王菲儿
秋的莅临,为世界披上了五彩的霓裳,这几日我骑车上班,路上便添了许多趣味。我不喜欢那宽阔的马路,偏爱择一条僻静的林荫道。两旁的梧桐,叶子已黄了大半,却还不是那种枯萎的、一碰即碎的焦黄,是那种丰腴的、带着水色的金黄,与被岁月熬旧了的绿。晨光从枝叶的缝隙里筛下来,光斑便不再是夏日那般灼热、白晃晃的,而是温润的、一片片圆圆的,宛如银币,疏疏地印在灰扑扑的路面上。车轮碾过,落叶便在身下发出“沙沙”干脆的声响,这声音不恼人,反倒衬得四周愈发静了。风是凉的,拂于面上,仿若一块微湿的绸子,滑滑的,惬意非常。这时候,什么都可以想,什么都可以不想,便觉自己是个自由的人。这段从家到单位的路,便从俗务的牵绊,化作了一种悠闲、私密的享受。心里盈满了一种熨帖的温暖。

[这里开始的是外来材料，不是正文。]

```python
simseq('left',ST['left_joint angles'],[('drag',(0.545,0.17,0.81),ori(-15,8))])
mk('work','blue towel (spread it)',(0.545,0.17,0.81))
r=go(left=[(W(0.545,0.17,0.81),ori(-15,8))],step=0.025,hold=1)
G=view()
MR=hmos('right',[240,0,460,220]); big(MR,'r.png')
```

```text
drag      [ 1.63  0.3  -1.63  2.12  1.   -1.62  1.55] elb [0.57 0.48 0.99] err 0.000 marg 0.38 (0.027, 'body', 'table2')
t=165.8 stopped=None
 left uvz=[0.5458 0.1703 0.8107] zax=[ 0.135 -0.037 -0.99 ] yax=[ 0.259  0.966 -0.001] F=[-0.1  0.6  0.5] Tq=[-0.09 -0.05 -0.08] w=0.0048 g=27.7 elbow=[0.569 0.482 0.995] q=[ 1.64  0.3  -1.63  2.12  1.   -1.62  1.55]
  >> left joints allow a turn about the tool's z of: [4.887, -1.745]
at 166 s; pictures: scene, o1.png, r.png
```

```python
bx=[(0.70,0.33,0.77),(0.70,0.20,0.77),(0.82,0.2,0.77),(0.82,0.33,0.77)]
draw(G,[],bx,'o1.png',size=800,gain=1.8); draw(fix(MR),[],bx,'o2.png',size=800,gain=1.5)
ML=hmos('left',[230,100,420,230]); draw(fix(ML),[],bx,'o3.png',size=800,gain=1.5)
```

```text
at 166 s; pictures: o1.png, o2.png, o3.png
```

但秋日的脸,也并非总是这般晴和。有时夜里落了雨,早晨推车出去,空气里便满是湿漉漉的、泥土与腐叶混合的清冽气味。马路拂去浮尘,显得格外洁净。那些昨日还精神抖擞的叶子,经了一夜的雨,便都憔悴地黏在路面,失了那份脆响,只沉默着,化作了一张斑驳、浸了水的地毯。车轮滚过,带起细细的、凉丝丝的水线。这时节,风里的凉意,径直沁入骨髓,不似轻柔的抚慰,倒像是一种无声的浸染。望着满枝的萧疏,心中莫名生出些难以言说的怅惘,仿佛时光的流逝,都在这潮湿与清寒中,变得具体可感,伸手便能触及。
这点伤怀,被路边活泼的孩童扫去了。看那路边,几个小小的身影,正专心地忙着自己的大事业。他们不理会雨的湿润、风的凉意,只在那厚厚的落叶堆里,欢快地踩着、跳着,聆听那“咔嚓咔嚓”的声响,仿佛那是世间最动听的音乐。又蹲下身,仔仔细细地挑选着形状各异的叶子,一片枫叶宛如火红的小巴掌,一片银杏恰似金黄的扇子。他们要用这些,去做一幅斑斓的贴画,或是小心翼翼地夹进心爱的童话书里。在他们手中,秋天不是凋零,不是感伤,是一场盛大而慷慨的馈赠,是无穷无尽的想象与创造。
看着他们,我忽然便释然了。秋天原是这般一个复杂的、多面的季节。它予我以宁静的沉思,也予我以微凉的感伤;而最终,它又将最本真的、属于生命本身的欢愉,毫无保留地,交给了这些最天真烂漫的心灵。